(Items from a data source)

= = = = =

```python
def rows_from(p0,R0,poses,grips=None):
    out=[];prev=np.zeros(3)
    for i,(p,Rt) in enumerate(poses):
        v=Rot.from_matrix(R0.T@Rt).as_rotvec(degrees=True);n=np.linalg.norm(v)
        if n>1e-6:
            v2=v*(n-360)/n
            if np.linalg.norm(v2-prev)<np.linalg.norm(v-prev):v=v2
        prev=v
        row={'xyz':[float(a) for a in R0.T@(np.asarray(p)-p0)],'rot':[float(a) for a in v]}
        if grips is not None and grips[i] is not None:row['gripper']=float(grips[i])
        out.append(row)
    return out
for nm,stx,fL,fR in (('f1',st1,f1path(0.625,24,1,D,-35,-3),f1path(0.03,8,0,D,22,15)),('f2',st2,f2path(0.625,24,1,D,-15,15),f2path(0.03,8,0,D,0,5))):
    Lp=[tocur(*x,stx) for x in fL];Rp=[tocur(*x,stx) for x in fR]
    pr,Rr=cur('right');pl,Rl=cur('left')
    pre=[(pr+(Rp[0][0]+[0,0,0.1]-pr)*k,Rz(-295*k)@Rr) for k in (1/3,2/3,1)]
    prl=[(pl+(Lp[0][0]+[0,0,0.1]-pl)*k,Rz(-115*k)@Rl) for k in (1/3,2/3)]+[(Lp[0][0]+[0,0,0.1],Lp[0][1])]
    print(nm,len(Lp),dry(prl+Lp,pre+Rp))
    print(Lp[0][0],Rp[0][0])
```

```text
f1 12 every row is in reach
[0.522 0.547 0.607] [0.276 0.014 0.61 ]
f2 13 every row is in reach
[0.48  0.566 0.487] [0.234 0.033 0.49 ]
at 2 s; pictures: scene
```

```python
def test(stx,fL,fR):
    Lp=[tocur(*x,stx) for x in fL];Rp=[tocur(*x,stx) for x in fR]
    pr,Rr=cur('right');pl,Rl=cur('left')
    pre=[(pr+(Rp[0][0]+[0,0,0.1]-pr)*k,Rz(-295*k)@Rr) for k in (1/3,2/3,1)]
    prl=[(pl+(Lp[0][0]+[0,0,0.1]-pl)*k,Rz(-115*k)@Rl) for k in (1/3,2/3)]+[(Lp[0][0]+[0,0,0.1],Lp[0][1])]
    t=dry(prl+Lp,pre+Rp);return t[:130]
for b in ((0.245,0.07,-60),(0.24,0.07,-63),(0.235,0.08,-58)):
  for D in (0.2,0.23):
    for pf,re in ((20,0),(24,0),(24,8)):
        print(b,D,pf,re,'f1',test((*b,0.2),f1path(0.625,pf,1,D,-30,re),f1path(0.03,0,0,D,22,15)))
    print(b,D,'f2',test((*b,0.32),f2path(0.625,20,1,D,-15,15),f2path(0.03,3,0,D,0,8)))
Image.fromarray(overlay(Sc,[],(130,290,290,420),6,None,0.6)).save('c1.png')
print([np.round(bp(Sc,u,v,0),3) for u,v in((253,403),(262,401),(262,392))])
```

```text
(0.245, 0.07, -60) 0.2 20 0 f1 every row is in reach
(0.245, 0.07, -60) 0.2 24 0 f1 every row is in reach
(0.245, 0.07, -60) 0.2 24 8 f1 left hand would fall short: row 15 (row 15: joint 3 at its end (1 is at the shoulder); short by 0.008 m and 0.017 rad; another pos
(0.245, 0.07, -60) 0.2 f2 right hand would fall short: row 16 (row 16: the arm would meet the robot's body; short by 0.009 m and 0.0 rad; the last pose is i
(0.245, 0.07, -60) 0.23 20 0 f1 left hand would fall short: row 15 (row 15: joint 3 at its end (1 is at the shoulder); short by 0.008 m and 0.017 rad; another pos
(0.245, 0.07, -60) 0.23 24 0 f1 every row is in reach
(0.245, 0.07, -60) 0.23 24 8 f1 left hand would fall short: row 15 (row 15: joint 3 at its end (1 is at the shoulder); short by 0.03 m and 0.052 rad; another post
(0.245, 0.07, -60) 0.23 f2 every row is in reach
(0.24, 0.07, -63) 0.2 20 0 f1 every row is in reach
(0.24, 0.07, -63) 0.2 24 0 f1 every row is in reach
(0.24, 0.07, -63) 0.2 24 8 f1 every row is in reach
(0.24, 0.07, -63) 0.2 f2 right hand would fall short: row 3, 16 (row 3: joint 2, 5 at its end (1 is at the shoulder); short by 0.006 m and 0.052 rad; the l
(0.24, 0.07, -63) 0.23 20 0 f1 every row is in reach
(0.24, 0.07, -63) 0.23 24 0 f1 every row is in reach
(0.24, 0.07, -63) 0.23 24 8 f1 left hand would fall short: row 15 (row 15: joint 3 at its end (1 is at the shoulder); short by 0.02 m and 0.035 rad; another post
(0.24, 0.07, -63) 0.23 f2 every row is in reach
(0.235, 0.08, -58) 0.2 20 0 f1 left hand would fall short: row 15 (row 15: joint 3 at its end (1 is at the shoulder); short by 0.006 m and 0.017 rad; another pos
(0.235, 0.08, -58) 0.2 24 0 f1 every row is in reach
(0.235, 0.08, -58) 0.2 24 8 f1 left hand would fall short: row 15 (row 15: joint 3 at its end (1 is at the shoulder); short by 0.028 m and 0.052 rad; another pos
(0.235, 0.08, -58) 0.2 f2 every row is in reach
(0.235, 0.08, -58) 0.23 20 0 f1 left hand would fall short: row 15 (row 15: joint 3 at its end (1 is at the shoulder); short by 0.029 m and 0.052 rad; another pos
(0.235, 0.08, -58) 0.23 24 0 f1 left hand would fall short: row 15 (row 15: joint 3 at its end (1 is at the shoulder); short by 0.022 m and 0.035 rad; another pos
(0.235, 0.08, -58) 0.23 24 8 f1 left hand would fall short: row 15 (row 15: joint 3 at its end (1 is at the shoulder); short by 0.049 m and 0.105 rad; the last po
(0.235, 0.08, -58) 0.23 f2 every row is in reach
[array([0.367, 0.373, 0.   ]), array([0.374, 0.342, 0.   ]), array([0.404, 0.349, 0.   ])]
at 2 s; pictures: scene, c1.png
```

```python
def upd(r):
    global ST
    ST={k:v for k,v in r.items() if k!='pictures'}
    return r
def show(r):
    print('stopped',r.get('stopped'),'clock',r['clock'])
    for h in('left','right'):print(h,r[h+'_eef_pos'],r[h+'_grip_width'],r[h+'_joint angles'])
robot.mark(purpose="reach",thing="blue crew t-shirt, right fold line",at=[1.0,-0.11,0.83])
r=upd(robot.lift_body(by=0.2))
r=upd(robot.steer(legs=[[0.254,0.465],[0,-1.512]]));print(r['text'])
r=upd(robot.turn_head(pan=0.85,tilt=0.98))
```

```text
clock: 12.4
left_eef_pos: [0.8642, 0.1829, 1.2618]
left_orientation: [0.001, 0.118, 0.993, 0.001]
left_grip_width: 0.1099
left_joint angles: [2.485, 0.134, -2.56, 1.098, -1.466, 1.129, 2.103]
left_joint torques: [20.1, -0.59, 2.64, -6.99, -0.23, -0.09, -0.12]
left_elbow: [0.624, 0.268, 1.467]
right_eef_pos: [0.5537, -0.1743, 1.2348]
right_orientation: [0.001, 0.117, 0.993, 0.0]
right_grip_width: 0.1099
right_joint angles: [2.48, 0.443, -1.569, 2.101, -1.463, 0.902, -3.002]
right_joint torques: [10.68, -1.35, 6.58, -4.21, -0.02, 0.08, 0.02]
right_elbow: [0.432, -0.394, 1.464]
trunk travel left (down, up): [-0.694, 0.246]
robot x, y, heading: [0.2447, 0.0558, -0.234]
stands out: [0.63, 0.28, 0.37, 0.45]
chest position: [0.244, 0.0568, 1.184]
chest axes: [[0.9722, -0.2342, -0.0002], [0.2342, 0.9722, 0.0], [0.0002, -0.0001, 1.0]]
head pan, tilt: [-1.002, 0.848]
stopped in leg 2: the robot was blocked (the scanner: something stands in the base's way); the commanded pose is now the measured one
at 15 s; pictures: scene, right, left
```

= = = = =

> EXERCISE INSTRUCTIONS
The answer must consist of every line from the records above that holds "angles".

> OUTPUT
    for h in('left','right'):print(h,r[h+'_eef_pos'],r[h+'_grip_width'],r[h+'_joint angles'])
left_joint angles: [2.485, 0.134, -2.56, 1.098, -1.466, 1.129, 2.103]
right_joint angles: [2.48, 0.443, -1.569, 2.101, -1.463, 0.902, -3.002]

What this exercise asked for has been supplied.